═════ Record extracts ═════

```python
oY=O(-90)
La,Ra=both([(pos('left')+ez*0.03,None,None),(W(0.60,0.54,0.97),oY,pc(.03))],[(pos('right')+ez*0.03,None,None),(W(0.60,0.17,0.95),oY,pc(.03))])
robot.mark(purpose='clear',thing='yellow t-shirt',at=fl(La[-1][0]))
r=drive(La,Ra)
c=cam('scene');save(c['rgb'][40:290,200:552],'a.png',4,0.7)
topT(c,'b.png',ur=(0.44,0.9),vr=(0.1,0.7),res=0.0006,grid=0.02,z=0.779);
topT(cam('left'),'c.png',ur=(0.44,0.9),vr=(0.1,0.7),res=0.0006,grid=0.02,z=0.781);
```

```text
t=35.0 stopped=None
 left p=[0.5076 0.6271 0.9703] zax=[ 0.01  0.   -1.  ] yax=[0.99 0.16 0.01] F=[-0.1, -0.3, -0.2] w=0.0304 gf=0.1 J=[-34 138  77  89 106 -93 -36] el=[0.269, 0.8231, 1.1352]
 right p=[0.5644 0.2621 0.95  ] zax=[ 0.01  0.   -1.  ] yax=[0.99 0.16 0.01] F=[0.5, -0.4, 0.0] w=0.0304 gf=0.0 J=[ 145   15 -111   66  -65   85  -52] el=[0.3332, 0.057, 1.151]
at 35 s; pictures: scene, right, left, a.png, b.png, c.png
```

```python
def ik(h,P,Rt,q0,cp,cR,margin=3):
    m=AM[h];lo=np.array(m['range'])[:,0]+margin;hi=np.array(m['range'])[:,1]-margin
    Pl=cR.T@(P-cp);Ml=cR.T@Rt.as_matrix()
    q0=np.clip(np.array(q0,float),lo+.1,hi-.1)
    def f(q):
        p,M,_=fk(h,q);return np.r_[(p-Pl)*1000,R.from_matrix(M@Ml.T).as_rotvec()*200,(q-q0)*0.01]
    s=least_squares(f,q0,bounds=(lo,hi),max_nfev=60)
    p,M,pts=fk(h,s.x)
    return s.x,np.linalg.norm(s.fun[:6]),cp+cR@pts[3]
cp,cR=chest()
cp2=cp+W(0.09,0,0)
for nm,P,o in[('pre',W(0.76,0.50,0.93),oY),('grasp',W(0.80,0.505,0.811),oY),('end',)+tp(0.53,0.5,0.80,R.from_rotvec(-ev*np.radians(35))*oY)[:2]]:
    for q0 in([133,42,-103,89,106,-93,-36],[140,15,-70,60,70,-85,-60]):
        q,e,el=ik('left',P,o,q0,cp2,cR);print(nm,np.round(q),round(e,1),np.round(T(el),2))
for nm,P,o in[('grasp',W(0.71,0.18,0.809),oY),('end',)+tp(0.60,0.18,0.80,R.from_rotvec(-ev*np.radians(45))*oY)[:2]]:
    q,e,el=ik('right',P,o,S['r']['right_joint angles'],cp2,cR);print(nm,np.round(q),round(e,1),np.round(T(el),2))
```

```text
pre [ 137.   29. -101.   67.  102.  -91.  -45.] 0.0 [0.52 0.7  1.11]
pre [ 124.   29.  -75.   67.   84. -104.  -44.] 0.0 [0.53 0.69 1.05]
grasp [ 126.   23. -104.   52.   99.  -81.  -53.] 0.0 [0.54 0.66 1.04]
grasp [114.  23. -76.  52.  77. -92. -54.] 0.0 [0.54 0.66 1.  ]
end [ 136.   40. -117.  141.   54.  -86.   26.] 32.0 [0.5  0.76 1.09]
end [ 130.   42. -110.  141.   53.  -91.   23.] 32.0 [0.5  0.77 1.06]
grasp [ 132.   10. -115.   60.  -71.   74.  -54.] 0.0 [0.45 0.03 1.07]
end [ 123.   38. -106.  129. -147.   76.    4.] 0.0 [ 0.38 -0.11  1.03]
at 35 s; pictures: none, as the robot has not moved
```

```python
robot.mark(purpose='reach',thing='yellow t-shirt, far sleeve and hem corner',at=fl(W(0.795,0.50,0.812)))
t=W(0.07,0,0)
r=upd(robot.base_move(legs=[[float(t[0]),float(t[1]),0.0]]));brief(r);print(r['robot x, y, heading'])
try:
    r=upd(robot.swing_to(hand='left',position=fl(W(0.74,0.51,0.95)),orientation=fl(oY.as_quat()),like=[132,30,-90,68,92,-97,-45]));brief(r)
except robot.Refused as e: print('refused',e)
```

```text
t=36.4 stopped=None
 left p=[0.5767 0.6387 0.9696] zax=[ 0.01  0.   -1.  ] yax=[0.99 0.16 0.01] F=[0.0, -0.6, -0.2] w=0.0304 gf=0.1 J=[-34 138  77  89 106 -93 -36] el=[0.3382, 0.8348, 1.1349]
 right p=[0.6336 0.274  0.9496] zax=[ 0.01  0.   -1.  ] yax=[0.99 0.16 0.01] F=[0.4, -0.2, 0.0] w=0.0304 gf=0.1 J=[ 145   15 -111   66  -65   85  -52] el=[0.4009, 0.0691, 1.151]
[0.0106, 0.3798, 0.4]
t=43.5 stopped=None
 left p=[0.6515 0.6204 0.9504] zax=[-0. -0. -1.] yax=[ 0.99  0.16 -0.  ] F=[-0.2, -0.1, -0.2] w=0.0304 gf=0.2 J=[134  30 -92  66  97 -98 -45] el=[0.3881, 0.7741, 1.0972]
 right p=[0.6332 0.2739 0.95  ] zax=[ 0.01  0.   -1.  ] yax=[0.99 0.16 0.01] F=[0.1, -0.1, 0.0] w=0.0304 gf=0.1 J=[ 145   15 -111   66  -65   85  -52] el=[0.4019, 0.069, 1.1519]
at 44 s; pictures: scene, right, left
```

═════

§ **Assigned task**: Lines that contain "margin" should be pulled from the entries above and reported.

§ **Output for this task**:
def ik(h,P,Rt,q0,cp,cR,margin=3):
    m=AM[h];lo=np.array(m['range'])[:,0]+margin;hi=np.array(m['range'])[:,1]-margin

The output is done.